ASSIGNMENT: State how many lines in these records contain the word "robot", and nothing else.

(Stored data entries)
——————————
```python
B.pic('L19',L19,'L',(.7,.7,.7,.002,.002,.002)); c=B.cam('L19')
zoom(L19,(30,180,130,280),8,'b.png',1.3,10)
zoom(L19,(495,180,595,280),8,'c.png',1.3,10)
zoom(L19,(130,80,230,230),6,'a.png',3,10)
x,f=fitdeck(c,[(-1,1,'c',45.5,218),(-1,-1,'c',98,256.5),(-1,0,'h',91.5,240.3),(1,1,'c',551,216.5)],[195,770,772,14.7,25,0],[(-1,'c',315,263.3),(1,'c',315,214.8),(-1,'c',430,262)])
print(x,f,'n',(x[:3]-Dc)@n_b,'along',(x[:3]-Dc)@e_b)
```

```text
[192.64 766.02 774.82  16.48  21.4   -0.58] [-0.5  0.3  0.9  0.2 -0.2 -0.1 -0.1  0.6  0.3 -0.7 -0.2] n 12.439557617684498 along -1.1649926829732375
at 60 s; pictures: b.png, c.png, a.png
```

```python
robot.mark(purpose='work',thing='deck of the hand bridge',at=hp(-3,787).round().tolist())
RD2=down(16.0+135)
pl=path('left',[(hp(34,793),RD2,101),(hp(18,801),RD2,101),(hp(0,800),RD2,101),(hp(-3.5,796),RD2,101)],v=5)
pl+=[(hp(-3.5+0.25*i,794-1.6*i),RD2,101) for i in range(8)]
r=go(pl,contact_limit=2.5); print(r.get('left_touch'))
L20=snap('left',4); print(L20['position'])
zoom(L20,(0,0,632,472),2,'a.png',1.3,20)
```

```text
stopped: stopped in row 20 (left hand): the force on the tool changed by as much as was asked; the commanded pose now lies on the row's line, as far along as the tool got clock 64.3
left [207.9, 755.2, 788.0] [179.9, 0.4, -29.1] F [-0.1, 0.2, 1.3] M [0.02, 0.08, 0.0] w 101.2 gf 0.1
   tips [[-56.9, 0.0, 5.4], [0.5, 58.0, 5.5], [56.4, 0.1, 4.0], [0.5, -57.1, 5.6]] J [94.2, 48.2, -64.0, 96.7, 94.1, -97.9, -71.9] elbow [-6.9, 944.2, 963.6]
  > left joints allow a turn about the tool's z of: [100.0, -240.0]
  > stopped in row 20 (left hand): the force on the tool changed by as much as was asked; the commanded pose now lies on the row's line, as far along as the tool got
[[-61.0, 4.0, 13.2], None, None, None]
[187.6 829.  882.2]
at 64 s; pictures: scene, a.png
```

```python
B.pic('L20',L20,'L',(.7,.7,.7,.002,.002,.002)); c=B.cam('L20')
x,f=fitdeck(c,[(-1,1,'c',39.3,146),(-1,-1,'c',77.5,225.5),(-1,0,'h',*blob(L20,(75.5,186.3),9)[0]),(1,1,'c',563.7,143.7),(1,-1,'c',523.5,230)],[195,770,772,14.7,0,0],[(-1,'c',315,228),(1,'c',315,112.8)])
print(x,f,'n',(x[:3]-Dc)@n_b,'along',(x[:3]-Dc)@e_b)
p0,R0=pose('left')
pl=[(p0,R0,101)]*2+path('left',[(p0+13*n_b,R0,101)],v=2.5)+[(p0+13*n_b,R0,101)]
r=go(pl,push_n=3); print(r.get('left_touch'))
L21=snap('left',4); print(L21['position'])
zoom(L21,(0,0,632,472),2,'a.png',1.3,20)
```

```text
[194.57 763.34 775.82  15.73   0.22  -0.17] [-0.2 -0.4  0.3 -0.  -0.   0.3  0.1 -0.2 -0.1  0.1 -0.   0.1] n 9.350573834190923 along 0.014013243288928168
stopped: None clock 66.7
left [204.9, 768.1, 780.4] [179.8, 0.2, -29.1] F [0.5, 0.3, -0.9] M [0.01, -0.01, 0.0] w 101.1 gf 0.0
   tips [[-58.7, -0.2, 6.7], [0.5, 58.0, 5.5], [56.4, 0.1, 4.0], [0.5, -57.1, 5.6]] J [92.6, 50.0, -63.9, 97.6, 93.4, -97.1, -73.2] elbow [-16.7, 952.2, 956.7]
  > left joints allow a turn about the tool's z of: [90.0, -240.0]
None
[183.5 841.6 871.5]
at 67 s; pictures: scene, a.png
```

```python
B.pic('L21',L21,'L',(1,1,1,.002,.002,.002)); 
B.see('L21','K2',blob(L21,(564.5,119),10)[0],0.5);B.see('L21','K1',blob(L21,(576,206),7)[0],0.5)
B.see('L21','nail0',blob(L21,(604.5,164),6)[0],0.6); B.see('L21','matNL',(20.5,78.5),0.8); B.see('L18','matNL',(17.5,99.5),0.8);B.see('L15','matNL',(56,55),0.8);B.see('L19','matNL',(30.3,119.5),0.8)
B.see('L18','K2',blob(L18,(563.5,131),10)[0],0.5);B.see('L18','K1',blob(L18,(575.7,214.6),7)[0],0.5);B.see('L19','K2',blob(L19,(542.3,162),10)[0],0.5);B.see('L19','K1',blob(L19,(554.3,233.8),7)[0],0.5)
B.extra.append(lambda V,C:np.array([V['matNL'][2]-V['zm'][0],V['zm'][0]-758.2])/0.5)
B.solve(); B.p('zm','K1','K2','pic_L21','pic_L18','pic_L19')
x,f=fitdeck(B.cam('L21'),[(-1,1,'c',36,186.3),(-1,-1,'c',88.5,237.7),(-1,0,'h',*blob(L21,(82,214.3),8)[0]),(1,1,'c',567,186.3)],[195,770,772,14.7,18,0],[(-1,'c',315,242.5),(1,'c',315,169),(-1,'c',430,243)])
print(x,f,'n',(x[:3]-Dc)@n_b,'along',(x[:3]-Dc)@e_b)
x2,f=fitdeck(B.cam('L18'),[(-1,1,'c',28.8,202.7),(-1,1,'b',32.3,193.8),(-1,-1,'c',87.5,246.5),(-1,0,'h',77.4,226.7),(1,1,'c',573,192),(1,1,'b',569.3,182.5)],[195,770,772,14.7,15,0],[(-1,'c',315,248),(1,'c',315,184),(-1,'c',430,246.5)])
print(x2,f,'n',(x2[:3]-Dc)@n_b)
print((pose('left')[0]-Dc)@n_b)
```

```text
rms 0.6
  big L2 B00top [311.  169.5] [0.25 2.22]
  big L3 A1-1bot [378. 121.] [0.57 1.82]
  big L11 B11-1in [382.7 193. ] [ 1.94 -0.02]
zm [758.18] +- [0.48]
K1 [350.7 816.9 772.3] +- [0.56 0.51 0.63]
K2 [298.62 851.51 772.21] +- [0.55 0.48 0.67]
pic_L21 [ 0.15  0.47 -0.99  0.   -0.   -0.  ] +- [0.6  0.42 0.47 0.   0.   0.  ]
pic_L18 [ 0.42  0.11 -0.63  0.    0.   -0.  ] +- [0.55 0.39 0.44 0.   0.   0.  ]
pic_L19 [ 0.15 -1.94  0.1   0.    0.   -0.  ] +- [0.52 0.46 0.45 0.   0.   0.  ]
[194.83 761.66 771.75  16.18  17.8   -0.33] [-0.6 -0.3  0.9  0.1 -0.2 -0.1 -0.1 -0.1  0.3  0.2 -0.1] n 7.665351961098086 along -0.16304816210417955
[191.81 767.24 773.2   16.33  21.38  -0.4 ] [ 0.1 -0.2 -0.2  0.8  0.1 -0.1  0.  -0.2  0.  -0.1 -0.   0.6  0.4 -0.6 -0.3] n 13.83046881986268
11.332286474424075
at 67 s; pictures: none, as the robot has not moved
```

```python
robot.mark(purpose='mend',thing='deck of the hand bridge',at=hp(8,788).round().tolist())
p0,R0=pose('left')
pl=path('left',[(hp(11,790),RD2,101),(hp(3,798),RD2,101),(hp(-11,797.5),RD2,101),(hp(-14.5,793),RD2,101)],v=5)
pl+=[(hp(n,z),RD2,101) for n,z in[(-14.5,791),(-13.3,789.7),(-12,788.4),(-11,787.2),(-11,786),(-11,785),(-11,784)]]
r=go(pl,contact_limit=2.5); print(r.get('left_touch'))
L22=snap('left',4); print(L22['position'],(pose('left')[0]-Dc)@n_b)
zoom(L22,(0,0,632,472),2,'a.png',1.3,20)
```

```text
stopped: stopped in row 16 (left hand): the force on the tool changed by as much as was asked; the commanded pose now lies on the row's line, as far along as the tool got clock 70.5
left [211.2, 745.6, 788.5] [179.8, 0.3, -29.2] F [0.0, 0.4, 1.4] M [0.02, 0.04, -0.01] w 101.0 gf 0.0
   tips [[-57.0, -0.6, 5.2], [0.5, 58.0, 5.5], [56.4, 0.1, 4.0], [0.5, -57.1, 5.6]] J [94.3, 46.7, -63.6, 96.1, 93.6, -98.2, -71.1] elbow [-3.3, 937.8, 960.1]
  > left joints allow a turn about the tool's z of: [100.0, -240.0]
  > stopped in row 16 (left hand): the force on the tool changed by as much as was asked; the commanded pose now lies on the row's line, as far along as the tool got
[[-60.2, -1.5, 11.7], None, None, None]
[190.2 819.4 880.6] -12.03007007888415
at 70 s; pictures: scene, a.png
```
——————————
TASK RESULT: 3